The final scene in this film completely recontextualises everything we have observed prior to it. Basically, it was all a dream – and that can feel trite and unsatisfying, except it opens up rather than closes down the ambiguities of Charlotte Rampling's character. The film is a slow burn, with the first part setting up how solitary and self-contained Sarah Morton can be, her habit of eating yogurt and sugar echoing the auto-erotic nature of Travis Bickle eating mayonnaise out of a jar. 

The fabrication of Julie may be spurred by the arrival of a real Julia, but we only get to see what Sarah invents, which is a character through which she can dig into her own desire for affirmation from her distant, condescending publisher. By imagining a surrogate daughter with her own issues of abandonment, Sarah comes to recognise her own lack of personal and artistic fulfillment, repressed by the demands of churning out rote but popular detective novels.

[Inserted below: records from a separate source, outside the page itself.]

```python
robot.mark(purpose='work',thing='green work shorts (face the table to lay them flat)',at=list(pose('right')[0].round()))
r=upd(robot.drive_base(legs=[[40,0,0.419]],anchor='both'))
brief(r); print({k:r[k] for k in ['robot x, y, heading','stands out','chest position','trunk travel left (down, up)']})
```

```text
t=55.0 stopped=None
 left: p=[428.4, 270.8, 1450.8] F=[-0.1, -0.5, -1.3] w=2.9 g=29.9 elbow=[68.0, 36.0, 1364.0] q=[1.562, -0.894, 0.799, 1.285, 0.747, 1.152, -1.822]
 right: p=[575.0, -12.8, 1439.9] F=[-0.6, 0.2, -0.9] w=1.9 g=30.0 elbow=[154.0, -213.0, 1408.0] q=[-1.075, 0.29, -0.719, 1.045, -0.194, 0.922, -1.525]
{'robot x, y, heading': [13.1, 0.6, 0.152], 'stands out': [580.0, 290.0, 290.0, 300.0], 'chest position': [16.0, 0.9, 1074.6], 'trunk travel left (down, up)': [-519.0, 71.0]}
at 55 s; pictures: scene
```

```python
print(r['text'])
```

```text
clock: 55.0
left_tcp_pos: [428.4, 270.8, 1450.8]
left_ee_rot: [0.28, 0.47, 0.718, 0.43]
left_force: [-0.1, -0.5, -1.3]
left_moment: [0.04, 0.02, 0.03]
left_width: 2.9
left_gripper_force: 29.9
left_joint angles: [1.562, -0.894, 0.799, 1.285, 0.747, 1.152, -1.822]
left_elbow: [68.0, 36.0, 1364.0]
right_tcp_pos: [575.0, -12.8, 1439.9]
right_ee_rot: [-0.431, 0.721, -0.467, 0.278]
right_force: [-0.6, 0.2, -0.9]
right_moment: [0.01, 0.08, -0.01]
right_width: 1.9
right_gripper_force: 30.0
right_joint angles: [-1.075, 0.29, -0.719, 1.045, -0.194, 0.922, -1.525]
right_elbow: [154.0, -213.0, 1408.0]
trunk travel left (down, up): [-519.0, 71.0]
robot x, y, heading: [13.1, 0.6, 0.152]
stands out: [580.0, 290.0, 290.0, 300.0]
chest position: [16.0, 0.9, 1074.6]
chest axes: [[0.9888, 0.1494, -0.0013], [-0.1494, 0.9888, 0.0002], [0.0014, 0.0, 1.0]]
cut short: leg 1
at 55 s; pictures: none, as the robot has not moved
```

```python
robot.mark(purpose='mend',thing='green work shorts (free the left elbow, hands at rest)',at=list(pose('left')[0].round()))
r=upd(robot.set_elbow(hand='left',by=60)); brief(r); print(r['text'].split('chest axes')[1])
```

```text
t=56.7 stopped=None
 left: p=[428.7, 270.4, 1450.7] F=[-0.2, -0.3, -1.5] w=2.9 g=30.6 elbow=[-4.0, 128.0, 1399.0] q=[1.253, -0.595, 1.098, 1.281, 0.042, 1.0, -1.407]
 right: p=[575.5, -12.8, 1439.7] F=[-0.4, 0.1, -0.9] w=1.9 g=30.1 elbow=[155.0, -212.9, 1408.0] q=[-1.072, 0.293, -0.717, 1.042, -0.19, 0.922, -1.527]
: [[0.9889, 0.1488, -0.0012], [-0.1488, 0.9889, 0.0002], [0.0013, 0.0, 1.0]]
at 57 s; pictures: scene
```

The swimming pool is an obvious symbol of this imaginative flowering – slowly being uncovered, cleaned up and then inhabited by Sarah's muse Julie. Julie's sexualisation may hint at a repressed homosexuality in Sarah, but may just as much be down to the envy the old harbour for the beauty and freedom of the young. Through Julie, Sarah relives her own experiences during the sexually liberated swinging sixties. She is a conduit through which Sarah can explore her desire for the men around her – young, old, beautiful and ugly.

Julie concocts a murder in a strange reflection of Sarah's own sexual jealousy, but when confronted she says she did it for the good of Sarah's book. This is a retreat into the comforts of the genre Sarah is familiar with, which distance her from her actual personal tribulations. But instead of uncovering the murder, Sarah covers it up – she's no longer the detective but the criminal. She becomes an actor rather than the observer of events.

The film's blending of these ambiguous personal reevaluations with the trappings of a Hitchcock-style thriller plot goes to the heart of Sarah's ambivalence about her work – the demands of her audience and industry for sex, violence and murder set against the artistic demands for self-expression and earnest communication. Through Sarah, Ozon is laying bare his own anxieties about himself as a creator and filmmaker.

Swimming Pool may ultimately be an argument for the primacy of self-expression – it is the symbol of Sarah's imaginative emancipation and the title of her book. But at its best, the film shows how the demands of art and audience are not actually in conflict. Sarah is at her most prolific – furiously typing away with a cigarette drooping out of her mouth – when she becomes besotted with her invented daughter and her mysteries. We also understand Sarah better as a result of seeing the violent and sexual urges that underpin her creativity. Ozon's project may be to unearth the personal desires and frustrations that give birth to our collective storytelling conventions.